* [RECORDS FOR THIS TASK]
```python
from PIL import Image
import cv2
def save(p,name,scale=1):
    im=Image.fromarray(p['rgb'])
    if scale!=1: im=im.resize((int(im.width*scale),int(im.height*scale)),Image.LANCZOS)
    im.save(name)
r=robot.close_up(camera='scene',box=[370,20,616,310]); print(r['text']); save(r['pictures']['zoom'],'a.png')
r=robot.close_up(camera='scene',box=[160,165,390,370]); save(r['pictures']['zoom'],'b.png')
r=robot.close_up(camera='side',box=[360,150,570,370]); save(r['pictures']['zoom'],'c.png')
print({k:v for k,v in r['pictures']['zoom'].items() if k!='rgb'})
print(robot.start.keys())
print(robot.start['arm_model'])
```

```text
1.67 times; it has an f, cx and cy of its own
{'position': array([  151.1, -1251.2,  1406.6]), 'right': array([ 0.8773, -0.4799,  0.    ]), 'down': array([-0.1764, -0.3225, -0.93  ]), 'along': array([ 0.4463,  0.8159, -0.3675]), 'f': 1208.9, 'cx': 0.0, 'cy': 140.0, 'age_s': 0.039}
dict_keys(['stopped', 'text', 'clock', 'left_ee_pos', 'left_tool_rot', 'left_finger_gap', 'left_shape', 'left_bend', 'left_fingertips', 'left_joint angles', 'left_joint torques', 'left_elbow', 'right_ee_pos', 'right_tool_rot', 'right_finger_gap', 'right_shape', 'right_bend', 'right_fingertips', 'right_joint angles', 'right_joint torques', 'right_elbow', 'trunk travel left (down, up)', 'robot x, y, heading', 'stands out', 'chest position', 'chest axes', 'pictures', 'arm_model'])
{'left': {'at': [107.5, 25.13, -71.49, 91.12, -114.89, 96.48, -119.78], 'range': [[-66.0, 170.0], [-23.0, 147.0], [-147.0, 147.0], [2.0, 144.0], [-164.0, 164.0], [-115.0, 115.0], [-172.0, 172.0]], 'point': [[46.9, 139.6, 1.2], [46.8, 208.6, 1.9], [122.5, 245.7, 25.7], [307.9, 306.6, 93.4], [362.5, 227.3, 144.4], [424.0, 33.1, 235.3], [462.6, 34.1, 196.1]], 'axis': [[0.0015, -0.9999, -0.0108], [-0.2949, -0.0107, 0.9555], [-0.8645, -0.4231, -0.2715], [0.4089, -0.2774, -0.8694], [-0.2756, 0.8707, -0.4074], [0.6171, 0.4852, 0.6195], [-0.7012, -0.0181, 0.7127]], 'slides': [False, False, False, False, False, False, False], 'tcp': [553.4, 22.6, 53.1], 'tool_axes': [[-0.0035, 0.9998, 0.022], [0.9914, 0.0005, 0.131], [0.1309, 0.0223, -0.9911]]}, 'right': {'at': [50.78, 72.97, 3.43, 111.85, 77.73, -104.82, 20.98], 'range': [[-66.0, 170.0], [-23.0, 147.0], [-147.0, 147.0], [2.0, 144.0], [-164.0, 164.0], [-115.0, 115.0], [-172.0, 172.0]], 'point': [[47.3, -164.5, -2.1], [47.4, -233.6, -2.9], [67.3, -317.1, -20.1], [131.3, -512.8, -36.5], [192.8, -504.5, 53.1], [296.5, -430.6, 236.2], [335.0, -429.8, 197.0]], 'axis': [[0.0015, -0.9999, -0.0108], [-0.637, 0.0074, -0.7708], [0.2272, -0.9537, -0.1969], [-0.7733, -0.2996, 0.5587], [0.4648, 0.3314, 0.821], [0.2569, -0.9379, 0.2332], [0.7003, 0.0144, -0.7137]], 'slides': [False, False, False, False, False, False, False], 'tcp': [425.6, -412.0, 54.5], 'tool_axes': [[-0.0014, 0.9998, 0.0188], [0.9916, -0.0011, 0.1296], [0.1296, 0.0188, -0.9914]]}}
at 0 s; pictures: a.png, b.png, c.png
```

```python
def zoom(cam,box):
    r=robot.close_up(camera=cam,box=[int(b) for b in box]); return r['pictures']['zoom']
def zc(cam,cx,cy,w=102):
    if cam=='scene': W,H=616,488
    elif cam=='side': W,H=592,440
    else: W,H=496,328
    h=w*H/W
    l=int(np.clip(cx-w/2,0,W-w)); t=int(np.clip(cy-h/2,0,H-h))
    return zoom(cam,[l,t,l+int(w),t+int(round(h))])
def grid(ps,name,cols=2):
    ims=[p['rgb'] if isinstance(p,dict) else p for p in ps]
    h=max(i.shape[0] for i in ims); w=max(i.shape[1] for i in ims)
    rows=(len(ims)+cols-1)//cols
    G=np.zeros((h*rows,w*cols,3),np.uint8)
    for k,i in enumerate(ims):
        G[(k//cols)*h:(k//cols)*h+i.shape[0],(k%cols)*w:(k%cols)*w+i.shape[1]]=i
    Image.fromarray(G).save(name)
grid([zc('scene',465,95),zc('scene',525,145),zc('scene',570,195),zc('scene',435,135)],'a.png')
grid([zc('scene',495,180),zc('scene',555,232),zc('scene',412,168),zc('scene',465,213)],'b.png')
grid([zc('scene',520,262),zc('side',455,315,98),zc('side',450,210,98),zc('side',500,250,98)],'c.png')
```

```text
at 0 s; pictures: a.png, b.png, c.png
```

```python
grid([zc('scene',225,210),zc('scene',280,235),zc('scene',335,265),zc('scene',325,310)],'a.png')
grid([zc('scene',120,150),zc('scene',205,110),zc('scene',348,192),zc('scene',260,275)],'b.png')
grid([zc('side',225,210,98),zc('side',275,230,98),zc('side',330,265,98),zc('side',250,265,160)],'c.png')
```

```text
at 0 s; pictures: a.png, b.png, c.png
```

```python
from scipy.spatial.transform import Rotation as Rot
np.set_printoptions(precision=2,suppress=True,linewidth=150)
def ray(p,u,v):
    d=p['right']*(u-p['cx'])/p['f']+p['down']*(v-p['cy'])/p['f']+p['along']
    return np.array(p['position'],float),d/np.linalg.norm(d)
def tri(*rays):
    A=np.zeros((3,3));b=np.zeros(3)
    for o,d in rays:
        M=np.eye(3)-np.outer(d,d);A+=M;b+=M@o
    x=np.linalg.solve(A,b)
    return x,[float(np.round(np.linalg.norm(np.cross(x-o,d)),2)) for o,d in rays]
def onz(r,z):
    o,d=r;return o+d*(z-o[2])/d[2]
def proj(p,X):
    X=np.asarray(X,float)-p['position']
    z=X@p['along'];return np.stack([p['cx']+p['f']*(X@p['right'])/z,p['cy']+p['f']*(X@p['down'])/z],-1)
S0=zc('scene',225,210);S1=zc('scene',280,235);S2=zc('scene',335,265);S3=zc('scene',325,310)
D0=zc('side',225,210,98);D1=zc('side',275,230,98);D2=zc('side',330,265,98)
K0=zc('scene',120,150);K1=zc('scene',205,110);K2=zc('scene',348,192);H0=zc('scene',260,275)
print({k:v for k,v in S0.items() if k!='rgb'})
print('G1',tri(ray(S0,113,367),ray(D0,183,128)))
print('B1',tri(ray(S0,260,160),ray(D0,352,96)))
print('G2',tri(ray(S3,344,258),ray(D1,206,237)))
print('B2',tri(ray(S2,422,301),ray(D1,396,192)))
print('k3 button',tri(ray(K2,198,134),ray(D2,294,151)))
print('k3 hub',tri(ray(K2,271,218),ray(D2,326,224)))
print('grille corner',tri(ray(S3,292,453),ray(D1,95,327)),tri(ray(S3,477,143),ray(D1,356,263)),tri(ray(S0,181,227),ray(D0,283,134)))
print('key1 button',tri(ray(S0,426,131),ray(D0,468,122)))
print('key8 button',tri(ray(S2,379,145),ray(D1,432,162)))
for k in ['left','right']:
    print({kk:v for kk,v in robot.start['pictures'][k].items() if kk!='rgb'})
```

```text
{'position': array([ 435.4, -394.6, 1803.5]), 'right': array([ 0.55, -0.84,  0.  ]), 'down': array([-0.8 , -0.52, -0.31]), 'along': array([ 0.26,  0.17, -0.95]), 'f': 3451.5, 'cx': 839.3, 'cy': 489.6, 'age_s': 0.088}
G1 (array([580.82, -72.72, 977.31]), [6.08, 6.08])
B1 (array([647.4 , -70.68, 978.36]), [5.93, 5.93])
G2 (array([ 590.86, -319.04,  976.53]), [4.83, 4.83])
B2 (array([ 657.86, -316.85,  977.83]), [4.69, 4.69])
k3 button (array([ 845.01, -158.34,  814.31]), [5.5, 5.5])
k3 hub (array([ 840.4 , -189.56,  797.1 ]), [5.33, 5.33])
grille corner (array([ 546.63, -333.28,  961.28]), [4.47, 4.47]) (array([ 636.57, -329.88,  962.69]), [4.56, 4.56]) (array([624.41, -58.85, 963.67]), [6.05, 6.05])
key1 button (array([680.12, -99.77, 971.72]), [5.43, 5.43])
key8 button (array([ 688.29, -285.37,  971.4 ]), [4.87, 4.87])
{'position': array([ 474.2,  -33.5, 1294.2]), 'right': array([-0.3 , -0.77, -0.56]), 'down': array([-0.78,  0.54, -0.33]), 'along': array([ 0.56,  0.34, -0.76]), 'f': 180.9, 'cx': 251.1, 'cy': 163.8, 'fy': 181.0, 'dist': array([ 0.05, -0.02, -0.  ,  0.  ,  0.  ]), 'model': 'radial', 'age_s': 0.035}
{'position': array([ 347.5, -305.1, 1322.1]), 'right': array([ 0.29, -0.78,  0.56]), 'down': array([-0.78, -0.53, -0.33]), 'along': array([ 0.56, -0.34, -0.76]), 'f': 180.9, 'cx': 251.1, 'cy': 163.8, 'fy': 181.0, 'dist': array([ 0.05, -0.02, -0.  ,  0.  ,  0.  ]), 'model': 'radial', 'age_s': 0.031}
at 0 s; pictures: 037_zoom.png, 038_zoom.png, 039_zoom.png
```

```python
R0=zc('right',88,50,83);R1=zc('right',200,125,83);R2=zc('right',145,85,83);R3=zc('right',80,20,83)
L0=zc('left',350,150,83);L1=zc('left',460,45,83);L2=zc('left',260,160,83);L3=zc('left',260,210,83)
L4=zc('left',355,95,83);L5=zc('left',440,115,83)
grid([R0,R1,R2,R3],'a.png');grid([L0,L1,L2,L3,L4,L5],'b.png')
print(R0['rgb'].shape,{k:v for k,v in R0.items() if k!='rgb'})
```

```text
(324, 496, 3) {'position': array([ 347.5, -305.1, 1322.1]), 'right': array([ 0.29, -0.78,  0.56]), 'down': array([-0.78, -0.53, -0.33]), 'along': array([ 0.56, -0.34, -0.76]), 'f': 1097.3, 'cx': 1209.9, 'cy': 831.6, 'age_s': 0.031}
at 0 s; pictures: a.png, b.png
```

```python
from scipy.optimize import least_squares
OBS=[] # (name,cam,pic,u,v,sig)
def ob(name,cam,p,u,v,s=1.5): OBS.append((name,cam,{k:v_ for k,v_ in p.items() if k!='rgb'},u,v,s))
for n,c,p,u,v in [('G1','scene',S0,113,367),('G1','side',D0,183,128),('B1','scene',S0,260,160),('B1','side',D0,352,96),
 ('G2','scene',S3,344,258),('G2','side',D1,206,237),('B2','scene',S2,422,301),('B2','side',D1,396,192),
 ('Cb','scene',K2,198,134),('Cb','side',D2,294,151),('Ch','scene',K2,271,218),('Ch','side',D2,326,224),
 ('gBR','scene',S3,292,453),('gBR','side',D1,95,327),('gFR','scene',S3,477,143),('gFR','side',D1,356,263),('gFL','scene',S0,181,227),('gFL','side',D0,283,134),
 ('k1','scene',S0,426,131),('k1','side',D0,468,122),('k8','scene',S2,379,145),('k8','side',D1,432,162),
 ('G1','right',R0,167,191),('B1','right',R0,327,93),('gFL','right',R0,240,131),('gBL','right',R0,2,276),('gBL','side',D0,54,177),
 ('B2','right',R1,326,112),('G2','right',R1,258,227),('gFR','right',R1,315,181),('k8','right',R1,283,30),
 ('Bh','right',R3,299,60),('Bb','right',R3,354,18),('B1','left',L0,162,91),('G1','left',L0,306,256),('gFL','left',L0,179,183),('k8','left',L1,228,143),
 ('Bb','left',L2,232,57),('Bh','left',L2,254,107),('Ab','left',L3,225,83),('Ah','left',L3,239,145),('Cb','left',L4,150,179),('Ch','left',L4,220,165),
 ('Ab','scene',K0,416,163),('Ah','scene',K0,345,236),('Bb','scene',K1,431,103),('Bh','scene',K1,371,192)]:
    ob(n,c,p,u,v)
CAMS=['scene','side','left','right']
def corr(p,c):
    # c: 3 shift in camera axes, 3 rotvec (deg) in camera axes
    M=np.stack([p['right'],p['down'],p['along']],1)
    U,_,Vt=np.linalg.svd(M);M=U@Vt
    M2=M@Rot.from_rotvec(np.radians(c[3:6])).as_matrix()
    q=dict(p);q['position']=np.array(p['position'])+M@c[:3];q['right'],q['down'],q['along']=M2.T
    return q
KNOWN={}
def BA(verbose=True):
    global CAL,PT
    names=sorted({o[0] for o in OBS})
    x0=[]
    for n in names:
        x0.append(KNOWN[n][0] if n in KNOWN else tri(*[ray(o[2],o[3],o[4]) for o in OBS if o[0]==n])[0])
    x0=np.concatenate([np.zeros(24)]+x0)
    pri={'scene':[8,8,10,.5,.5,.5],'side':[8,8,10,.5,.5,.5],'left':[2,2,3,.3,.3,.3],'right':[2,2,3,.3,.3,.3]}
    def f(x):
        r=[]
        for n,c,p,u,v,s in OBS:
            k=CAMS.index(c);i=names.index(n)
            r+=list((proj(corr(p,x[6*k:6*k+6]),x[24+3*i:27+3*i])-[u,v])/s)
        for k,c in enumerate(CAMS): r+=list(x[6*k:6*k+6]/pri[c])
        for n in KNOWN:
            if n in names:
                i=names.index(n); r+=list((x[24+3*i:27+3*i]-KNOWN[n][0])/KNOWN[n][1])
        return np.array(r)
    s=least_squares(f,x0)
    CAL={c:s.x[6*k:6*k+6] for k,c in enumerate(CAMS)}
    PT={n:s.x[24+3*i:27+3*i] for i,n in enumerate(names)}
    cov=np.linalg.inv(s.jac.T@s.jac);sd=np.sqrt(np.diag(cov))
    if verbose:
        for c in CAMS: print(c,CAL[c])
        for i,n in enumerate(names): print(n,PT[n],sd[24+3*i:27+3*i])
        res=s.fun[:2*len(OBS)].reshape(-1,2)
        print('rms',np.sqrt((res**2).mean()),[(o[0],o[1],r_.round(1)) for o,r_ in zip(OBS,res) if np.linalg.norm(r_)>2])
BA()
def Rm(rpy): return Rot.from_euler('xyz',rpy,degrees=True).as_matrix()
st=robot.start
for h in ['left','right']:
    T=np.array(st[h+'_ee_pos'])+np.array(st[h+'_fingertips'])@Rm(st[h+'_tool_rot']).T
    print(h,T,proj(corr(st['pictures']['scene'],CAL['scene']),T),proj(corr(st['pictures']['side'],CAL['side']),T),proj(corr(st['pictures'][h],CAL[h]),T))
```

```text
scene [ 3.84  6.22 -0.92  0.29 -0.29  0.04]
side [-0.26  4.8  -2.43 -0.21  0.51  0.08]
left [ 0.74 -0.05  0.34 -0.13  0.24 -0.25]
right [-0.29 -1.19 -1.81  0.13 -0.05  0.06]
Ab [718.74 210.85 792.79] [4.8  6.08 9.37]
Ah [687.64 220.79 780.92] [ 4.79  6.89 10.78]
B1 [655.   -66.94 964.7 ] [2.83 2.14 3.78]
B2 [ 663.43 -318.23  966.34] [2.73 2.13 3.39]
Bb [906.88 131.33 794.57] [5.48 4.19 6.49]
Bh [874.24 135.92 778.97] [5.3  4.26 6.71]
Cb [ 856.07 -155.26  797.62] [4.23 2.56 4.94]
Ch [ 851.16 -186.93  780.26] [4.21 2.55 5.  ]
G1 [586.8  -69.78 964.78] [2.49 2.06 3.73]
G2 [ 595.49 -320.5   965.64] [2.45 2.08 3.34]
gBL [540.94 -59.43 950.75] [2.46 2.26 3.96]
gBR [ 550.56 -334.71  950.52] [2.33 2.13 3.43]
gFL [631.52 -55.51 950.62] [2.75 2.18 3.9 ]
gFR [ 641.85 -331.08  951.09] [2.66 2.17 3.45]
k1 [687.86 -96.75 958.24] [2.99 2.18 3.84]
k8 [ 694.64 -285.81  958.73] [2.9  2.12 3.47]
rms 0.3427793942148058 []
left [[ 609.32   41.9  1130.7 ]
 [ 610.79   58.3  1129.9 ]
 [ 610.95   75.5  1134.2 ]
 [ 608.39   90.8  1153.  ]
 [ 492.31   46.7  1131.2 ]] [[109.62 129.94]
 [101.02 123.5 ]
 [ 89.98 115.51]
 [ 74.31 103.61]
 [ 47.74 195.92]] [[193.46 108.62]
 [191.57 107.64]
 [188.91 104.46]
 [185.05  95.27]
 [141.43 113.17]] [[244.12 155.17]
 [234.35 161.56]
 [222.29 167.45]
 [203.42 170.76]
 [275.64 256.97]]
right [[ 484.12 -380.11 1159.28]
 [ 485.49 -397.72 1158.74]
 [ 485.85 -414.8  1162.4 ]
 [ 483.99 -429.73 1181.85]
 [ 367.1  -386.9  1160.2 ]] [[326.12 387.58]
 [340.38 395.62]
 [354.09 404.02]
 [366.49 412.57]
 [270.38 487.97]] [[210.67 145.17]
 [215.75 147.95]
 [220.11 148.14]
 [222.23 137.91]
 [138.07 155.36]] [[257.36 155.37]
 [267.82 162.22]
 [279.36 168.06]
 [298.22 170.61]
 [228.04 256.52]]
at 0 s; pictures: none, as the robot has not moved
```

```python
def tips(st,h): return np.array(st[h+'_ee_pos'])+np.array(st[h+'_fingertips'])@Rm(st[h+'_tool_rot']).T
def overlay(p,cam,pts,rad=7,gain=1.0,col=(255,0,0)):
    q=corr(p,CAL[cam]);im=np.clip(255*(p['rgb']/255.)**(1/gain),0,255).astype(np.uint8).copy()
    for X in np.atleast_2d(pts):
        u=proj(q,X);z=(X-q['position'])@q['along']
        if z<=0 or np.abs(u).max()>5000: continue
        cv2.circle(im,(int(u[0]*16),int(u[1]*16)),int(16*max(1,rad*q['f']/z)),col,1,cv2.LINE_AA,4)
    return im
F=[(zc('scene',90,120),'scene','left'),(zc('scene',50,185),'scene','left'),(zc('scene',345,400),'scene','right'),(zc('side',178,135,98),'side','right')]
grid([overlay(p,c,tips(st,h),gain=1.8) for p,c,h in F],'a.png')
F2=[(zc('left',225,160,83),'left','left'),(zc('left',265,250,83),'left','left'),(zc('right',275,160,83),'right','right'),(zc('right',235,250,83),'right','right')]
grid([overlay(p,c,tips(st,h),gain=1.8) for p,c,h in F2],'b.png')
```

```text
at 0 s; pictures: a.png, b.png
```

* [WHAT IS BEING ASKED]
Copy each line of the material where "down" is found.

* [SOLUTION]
{'position': array([  151.1, -1251.2,  1406.6]), 'right': array([ 0.8773, -0.4799,  0.    ]), 'down': array([-0.1764, -0.3225, -0.93  ]), 'along': array([ 0.4463,  0.8159, -0.3675]), 'f': 1208.9, 'cx': 0.0, 'cy': 140.0, 'age_s': 0.039}
dict_keys(['stopped', 'text', 'clock', 'left_ee_pos', 'left_tool_rot', 'left_finger_gap', 'left_shape', 'left_bend', 'left_fingertips', 'left_joint angles', 'left_joint torques', 'left_elbow', 'right_ee_pos', 'right_tool_rot', 'right_finger_gap', 'right_shape', 'right_bend', 'right_fingertips', 'right_joint angles', 'right_joint torques', 'right_elbow', 'trunk travel left (down, up)', 'robot x, y, heading', 'stands out', 'chest position', 'chest axes', 'pictures', 'arm_model'])
    d=p['right']*(u-p['cx'])/p['f']+p['down']*(v-p['cy'])/p['f']+p['along']
    z=X@p['along'];return np.stack([p['cx']+p['f']*(X@p['right'])/z,p['cy']+p['f']*(X@p['down'])/z],-1)
{'position': array([ 435.4, -394.6, 1803.5]), 'right': array([ 0.55, -0.84,  0.  ]), 'down': array([-0.8 , -0.52, -0.31]), 'along': array([ 0.26,  0.17, -0.95]), 'f': 3451.5, 'cx': 839.3, 'cy': 489.6, 'age_s': 0.088}
{'position': array([ 474.2,  -33.5, 1294.2]), 'right': array([-0.3 , -0.77, -0.56]), 'down': array([-0.78,  0.54, -0.33]), 'along': array([ 0.56,  0.34, -0.76]), 'f': 180.9, 'cx': 251.1, 'cy': 163.8, 'fy': 181.0, 'dist': array([ 0.05, -0.02, -0.  ,  0.  ,  0.  ]), 'model': 'radial', 'age_s': 0.035}
{'position': array([ 347.5, -305.1, 1322.1]), 'right': array([ 0.29, -0.78,  0.56]), 'down': array([-0.78, -0.53, -0.33]), 'along': array([ 0.56, -0.34, -0.76]), 'f': 180.9, 'cx': 251.1, 'cy': 163.8, 'fy': 181.0, 'dist': array([ 0.05, -0.02, -0.  ,  0.  ,  0.  ]), 'model': 'radial', 'age_s': 0.031}
(324, 496, 3) {'position': array([ 347.5, -305.1, 1322.1]), 'right': array([ 0.29, -0.78,  0.56]), 'down': array([-0.78, -0.53, -0.33]), 'along': array([ 0.56, -0.34, -0.76]), 'f': 1097.3, 'cx': 1209.9, 'cy': 831.6, 'age_s': 0.031}
    M=np.stack([p['right'],p['down'],p['along']],1)
    q=dict(p);q['position']=np.array(p['position'])+M@c[:3];q['right'],q['down'],q['along']=M2.T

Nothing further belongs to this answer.